Hajj as a Shift against Racism: Malcolm X's Letter from Hajj

Many Muslims who have been blessed to make Hajj often speak of how the journey is a life-changing experience. This is more the case for some than others.

Malcolm X is one Muslim who saw the light of true Islam through his Hajj in April 1964. As a former member and speaker for the Nation of Islam, a black spiritual and nationalist movement, he believed that the white man was the devil and the black man superior.

After leaving the Nation of Islam in March 1964, he made Hajj, which helped change his perspective on whites and racism completely.

Here is an excerpt of a letter El Hajj Malik El Shabazz wrote about his Hajj experience. In it, he explains what it was during this blessed journey that made him so profoundly shift his perspective on race and racism:

"There were tens of thousands of pilgrims, from all over the world. They were of all colors, from blue-eyed blondes to black-skinned Africans. But we were all participating in the same ritual, displaying a spirit of unity and brotherhood that my experiences in America had led me to believe never could exist between the white and the non-white.

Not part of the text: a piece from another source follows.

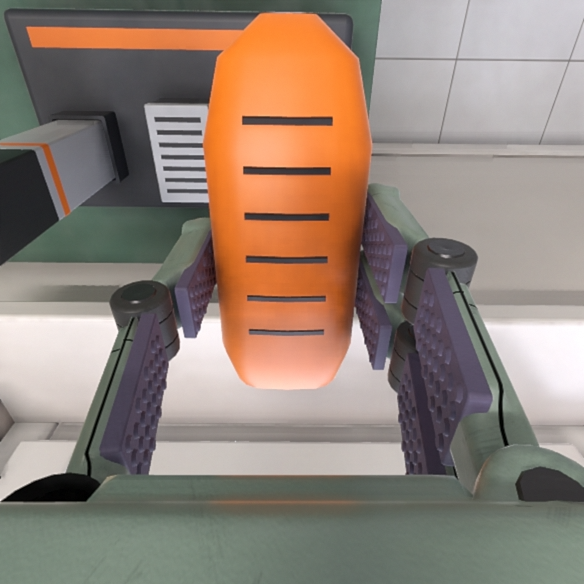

You may be shocked by these words coming from me. But on this pilgrimage, what I have seen, and experienced, has forced me to rearrange much of my thought patterns previously held, and to toss aside some of my previous conclusions. This was not too difficult for me. Despite my firm convictions, I have been always a man who tries to face facts, and to accept the reality of life as new experience and new knowledge unfolds it. I have always kept an open mind, which is necessary to the flexibility that must go hand in hand with every form of intelligent search for truth.

During the past eleven days here in the Muslim world, I have eaten from the same plate, drunk from the same glass, and slept in the same bed (or on the same rug) -while praying to the same God with fellow Muslims, whose eyes were the bluest of the blue, whose hair was the blondest of blond, and whose skin was the whitest of white. And in the words and in the actions and in the deeds of the ‘white' Muslims, I felt the same sincerity that I felt among the black African Muslims of Nigeria, Sudan and Ghana.

We are  truly all the same - brothers.

All praise is due to Allah, the Lord of the worlds."